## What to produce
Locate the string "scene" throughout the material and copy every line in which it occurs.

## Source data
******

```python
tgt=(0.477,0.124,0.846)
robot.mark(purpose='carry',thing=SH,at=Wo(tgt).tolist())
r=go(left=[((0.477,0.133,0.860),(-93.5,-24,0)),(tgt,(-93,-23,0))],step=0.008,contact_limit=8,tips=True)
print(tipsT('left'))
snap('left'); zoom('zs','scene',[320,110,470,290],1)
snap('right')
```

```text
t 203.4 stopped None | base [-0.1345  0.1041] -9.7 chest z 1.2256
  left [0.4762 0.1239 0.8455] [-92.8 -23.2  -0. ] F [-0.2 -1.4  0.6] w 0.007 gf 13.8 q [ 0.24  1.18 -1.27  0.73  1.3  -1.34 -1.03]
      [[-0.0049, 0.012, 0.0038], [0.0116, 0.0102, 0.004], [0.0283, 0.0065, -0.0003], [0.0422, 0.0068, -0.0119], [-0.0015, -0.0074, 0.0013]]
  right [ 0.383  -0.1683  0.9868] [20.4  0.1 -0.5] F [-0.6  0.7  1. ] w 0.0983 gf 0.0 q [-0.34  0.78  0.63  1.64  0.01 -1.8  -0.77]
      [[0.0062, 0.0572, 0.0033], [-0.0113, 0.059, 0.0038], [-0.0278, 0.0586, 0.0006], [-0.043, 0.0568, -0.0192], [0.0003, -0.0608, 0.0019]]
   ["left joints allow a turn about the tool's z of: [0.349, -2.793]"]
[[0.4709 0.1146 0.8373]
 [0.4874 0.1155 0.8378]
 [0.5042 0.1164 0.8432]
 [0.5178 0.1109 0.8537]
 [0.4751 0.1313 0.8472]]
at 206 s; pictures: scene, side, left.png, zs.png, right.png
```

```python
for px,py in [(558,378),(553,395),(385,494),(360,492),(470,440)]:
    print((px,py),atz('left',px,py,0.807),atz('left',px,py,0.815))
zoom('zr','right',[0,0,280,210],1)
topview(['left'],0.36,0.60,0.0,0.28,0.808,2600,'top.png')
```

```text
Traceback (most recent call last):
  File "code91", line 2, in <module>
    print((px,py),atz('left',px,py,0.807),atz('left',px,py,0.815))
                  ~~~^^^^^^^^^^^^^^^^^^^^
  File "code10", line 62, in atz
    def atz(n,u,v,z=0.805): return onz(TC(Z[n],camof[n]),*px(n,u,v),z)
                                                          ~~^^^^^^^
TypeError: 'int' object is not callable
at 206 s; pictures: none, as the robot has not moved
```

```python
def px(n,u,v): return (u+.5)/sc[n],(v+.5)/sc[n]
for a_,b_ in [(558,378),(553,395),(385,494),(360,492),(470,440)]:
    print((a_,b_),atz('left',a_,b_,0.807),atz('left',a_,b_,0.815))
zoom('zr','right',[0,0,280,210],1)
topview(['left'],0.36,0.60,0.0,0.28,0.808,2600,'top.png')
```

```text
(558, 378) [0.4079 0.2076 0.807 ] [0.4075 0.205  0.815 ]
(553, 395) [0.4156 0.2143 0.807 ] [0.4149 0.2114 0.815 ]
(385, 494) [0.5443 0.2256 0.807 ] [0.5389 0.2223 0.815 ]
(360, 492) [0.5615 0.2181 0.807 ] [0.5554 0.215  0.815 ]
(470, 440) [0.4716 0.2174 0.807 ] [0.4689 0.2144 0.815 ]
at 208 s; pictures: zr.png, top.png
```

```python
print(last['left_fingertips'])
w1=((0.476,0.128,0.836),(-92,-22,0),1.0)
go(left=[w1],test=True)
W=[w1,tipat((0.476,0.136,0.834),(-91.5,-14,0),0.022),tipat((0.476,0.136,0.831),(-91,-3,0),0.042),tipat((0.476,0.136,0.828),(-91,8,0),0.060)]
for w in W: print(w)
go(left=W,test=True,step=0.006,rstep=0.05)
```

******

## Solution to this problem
snap('left'); zoom('zs','scene',[320,110,470,290],1)
at 206 s; pictures: scene, side, left.png, zs.png, right.png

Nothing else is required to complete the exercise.